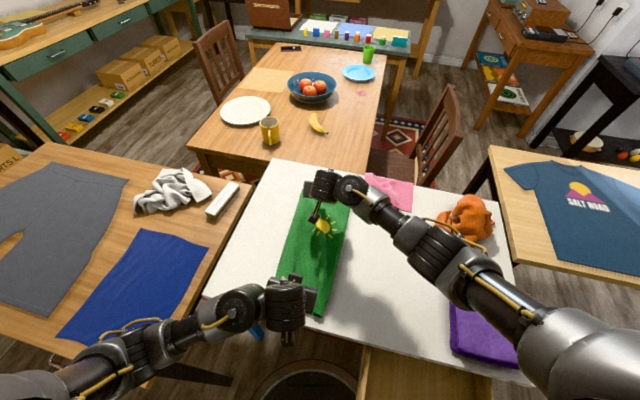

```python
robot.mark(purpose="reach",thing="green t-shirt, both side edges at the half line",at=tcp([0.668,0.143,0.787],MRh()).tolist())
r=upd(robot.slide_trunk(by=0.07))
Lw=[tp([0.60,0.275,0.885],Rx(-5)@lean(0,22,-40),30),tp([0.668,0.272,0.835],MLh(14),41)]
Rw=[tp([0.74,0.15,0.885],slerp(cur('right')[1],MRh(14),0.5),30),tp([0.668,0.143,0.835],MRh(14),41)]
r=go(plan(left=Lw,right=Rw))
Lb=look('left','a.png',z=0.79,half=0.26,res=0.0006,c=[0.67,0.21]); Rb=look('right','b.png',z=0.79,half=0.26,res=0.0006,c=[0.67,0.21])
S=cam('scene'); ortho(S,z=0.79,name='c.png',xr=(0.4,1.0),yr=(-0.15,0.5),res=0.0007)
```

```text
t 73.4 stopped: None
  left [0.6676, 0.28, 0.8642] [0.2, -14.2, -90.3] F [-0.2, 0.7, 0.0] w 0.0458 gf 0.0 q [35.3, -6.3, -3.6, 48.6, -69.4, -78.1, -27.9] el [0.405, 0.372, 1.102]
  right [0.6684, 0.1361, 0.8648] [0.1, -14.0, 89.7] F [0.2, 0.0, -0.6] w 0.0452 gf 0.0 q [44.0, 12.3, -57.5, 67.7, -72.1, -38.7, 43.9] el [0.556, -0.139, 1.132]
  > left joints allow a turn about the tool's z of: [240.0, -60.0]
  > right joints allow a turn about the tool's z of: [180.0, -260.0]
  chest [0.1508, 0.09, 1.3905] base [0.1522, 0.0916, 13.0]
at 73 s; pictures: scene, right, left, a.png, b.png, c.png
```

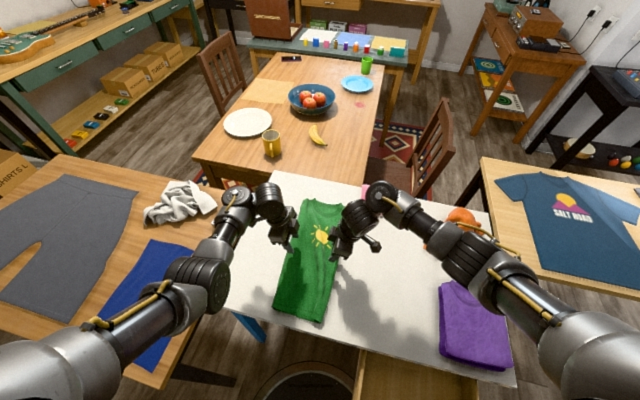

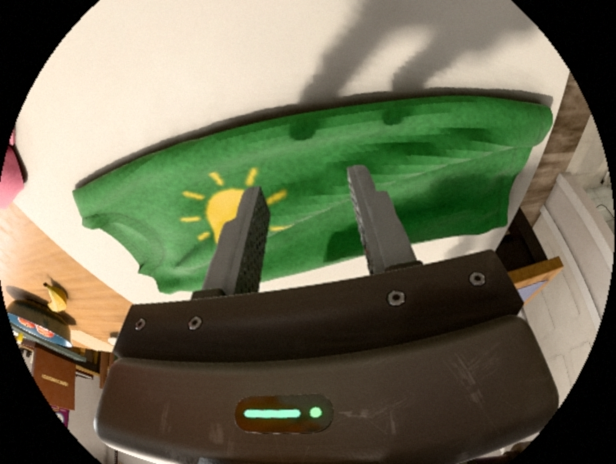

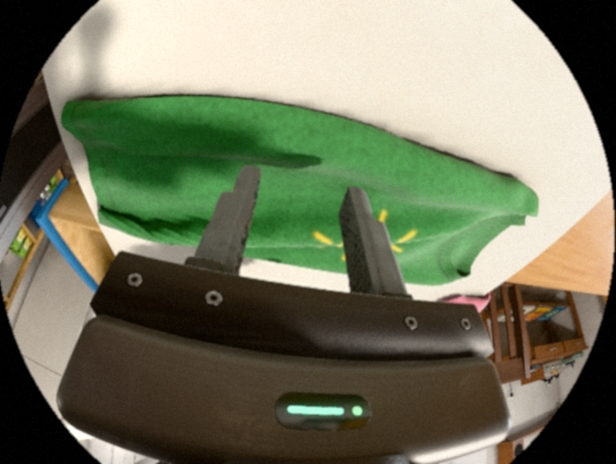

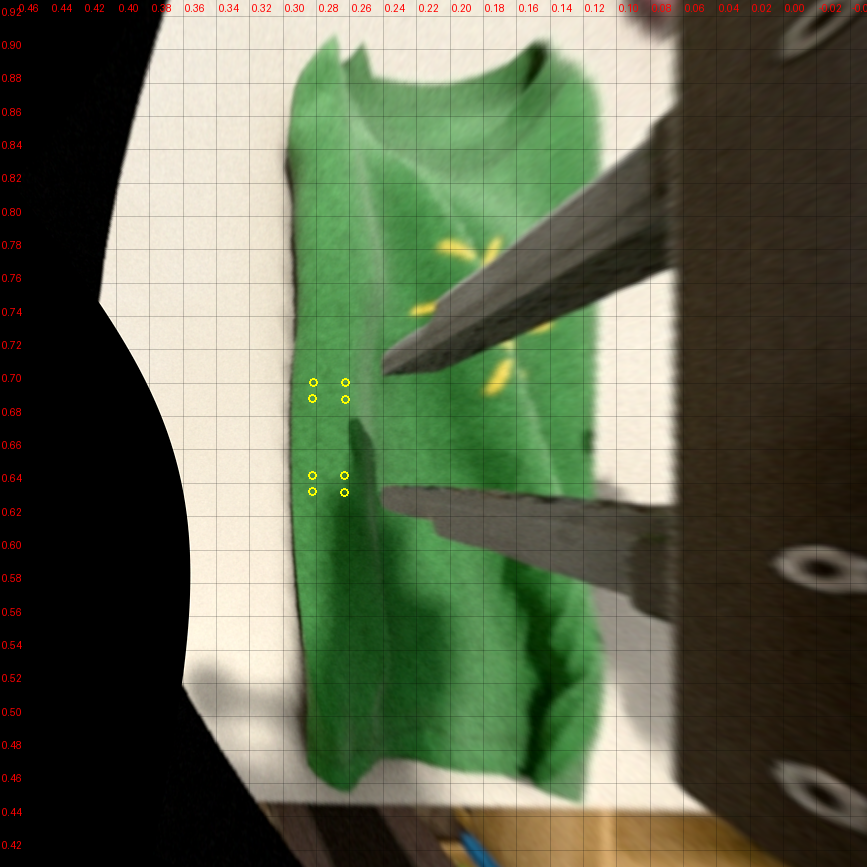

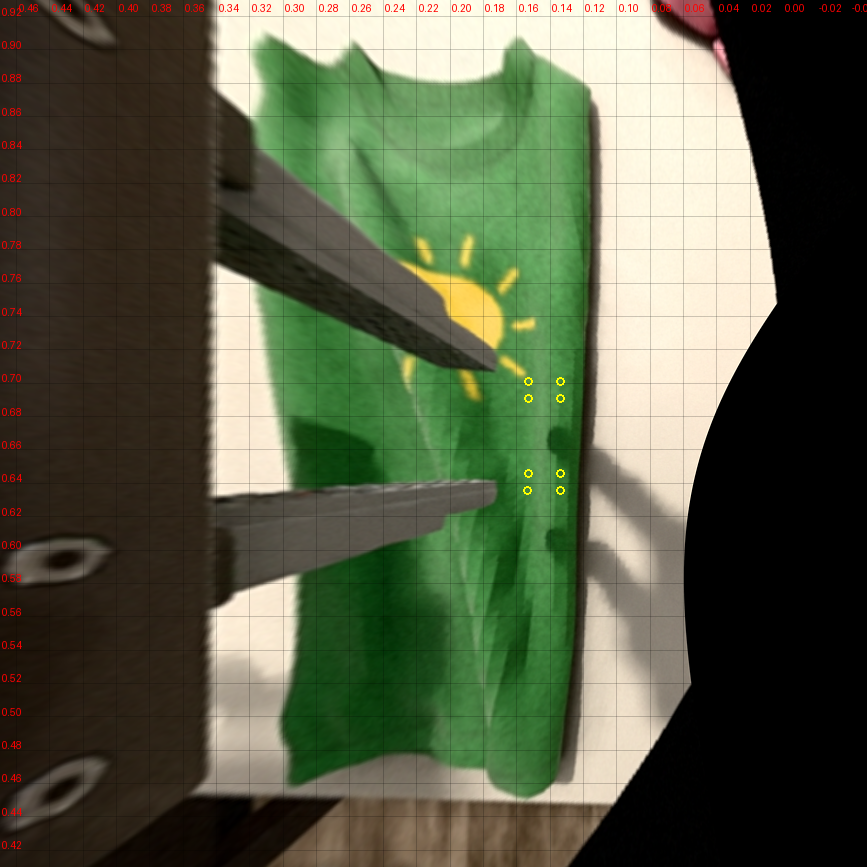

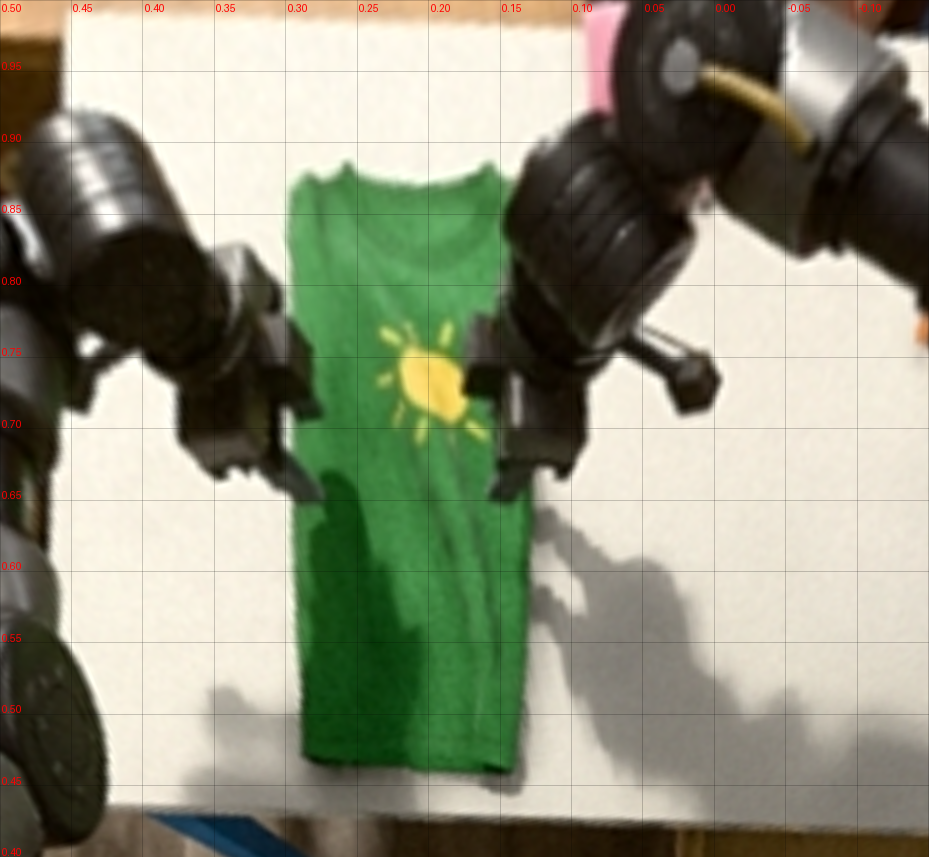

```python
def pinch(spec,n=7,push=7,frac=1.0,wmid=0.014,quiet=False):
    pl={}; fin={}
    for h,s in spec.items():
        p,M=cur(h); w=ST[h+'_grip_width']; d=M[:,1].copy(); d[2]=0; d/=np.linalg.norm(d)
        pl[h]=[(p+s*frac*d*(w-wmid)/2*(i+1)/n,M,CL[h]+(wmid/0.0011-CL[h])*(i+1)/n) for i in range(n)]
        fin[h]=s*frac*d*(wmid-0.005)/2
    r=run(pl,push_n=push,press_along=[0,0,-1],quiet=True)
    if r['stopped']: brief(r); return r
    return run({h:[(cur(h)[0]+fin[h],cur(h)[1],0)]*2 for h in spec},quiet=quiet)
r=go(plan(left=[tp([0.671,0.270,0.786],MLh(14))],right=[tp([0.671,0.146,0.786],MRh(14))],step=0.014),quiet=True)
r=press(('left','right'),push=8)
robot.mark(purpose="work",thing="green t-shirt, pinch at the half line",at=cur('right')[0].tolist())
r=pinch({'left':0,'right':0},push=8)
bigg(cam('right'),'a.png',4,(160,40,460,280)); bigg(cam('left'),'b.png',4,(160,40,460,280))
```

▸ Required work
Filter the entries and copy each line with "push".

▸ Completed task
def pinch(spec,n=7,push=7,frac=1.0,wmid=0.014,quiet=False):
    r=run(pl,push_n=push,press_along=[0,0,-1],quiet=True)
r=press(('left','right'),push=8)
r=pinch({'left':0,'right':0},push=8)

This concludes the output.